Het onderzoek laat zien dat de meerderheid van de geïnterviewde partijen voor een vorm van secundaire slothandel is. Het is niet verwonderlijk dat luchtvaartmaatschappijen voorkeur hebben voor een systeem van bilaterale onderhandeling, waarbij geen ruimte is voor transparantie. Een dergelijk systeem garandeert niet dat vraag en aanbod bij elkaar komen en kan eerlijke concurrentie belemmeren. Om die reden is het noodzakelijk dat toezichthouders scherp zijn op mogelijke beperkingen in de marktwerking. Daarnaast laat het onderzoek zien dat het van belang is dat wordt voldaan aan de juridische voorwaarden die secundaire slothandel mogelijk maken. Hieronder valt onder andere het toestaan van fake swaps door middel van junk slots en het overboeken door de slotcoördinator van de seizoenslimiet. Daar is op dit moment nog onduidelijkheid over. De verwachting is dat hub carrier KLM en luchtvaartmaatschappijen waarvoor Schiphol een belangrijk onderdeel is van het netwerk, zoals easyJet, Transavia en TUI, tot de potentiele kopers behoren. Luchtvaartmaatschappijen waarvoor omliggende (regionale) luchthavens een realistisch alternatief zijn en vrachtmaatschappijen zijn mogelijk verkopende partijen. Vermoedelijk leidt de implementatie van een systeem van secundaire slothandel tot meer slotmobiliteit, maar niet per se tot een efficienter gebruik van luchthavencapaciteit.
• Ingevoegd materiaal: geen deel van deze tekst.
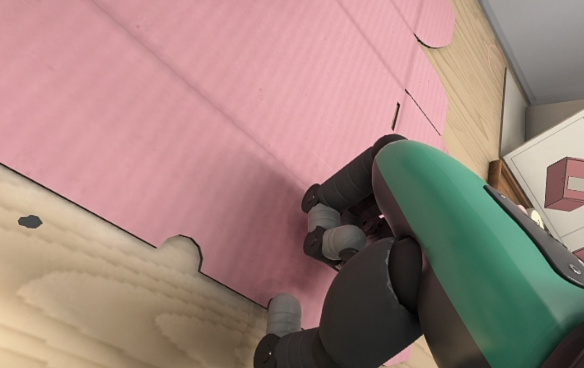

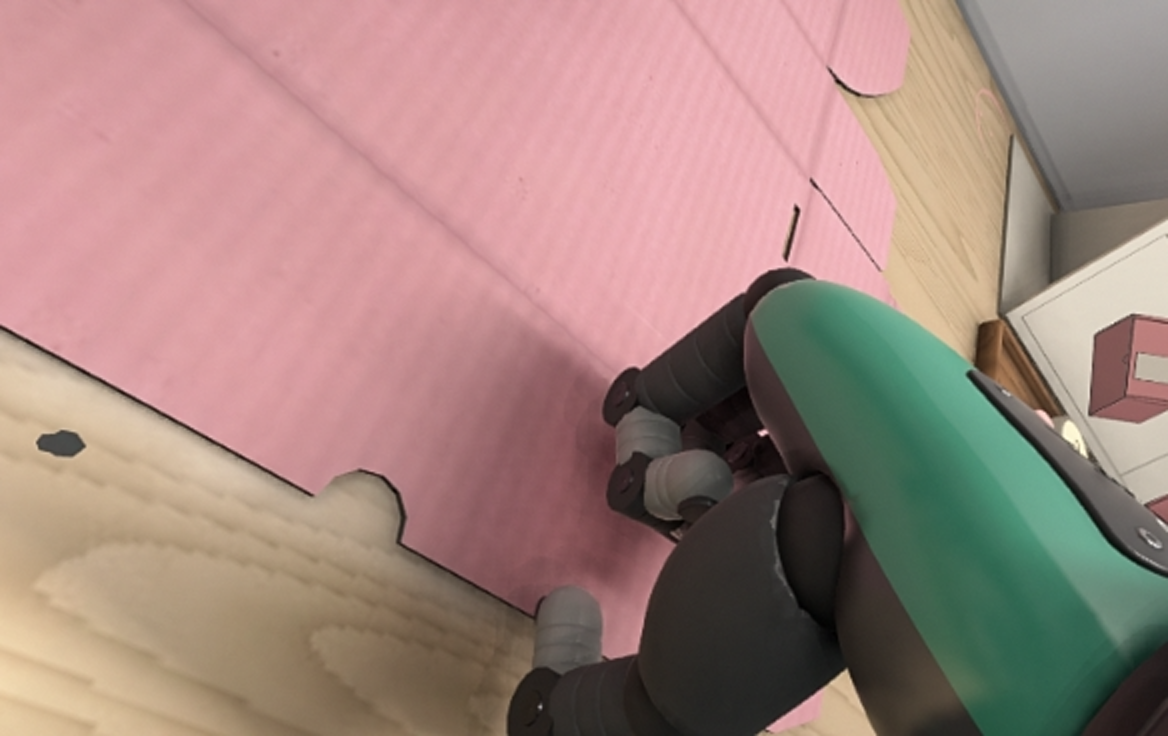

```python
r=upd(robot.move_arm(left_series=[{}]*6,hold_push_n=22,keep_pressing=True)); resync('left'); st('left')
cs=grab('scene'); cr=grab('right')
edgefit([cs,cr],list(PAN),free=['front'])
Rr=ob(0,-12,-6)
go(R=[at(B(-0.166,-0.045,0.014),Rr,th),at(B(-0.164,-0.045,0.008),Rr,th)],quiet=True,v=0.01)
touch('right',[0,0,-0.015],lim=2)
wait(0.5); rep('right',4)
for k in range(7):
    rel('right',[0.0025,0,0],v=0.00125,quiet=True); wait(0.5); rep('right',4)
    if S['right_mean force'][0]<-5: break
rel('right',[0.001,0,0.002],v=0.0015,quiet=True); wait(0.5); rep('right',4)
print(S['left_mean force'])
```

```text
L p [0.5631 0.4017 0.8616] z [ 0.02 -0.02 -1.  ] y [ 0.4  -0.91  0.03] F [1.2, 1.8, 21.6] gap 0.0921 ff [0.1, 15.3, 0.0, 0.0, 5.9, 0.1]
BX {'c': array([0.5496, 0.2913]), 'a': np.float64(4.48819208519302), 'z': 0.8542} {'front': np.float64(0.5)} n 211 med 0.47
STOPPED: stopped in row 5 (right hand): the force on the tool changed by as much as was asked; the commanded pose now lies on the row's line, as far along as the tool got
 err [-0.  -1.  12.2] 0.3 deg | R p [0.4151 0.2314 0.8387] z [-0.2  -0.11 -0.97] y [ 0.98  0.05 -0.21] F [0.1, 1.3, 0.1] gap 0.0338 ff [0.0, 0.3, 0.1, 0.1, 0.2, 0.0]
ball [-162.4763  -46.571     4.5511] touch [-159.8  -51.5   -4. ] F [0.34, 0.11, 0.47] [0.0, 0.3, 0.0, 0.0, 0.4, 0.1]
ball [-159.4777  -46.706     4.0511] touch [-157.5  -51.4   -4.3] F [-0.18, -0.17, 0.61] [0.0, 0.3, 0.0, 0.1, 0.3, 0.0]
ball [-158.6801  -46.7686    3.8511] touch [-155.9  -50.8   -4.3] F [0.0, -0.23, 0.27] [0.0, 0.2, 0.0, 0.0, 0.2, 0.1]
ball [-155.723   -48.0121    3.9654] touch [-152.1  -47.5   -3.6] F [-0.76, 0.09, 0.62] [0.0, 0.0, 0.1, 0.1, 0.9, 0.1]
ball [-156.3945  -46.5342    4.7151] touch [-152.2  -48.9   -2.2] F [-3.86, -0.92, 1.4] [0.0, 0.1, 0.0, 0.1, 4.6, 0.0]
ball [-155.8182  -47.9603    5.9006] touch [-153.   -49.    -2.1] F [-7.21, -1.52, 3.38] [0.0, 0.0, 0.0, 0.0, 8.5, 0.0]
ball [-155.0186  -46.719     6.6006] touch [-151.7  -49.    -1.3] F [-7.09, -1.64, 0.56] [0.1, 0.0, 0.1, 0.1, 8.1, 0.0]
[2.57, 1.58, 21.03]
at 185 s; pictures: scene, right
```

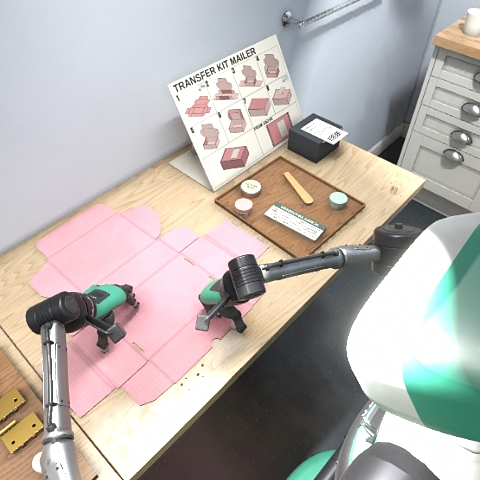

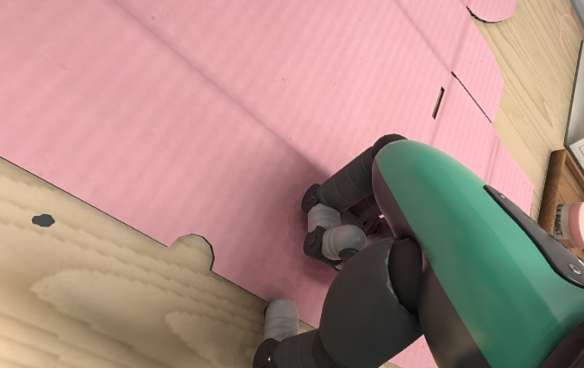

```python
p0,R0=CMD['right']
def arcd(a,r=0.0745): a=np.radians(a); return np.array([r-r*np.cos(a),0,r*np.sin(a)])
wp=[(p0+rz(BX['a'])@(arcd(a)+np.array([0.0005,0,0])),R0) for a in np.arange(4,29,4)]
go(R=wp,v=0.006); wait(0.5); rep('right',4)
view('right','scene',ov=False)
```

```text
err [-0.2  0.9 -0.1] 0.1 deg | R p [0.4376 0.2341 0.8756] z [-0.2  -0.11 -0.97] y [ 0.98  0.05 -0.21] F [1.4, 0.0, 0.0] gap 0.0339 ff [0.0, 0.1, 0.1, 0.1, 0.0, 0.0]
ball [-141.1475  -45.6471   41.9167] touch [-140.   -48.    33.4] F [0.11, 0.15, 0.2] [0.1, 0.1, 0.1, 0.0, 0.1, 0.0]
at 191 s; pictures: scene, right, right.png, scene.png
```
Daarnaast is de kans dat een dergelijk systeem leidt tot een dominante marktpositie van één of meerdere luchtvaartmaatschappijen niet groot.

Aanleiding voor het onderzoek is de toenemende schaarste op Schiphol, waardoor de vraag is gerezen of het secundair verhandelen van slots tussen luchtvaartmaatschappijen kan bijdragen aan een optimaal gebruik van de capaciteit.

Bovenstaande conclusies volgen uit een combinatie van desk research, waarbij is gekeken naar de schaarse ervaringen in het buitenland, data-analyse van de huidige capaciteitsbenutting en diepte-interviews met een groot aantal sectorpartijen.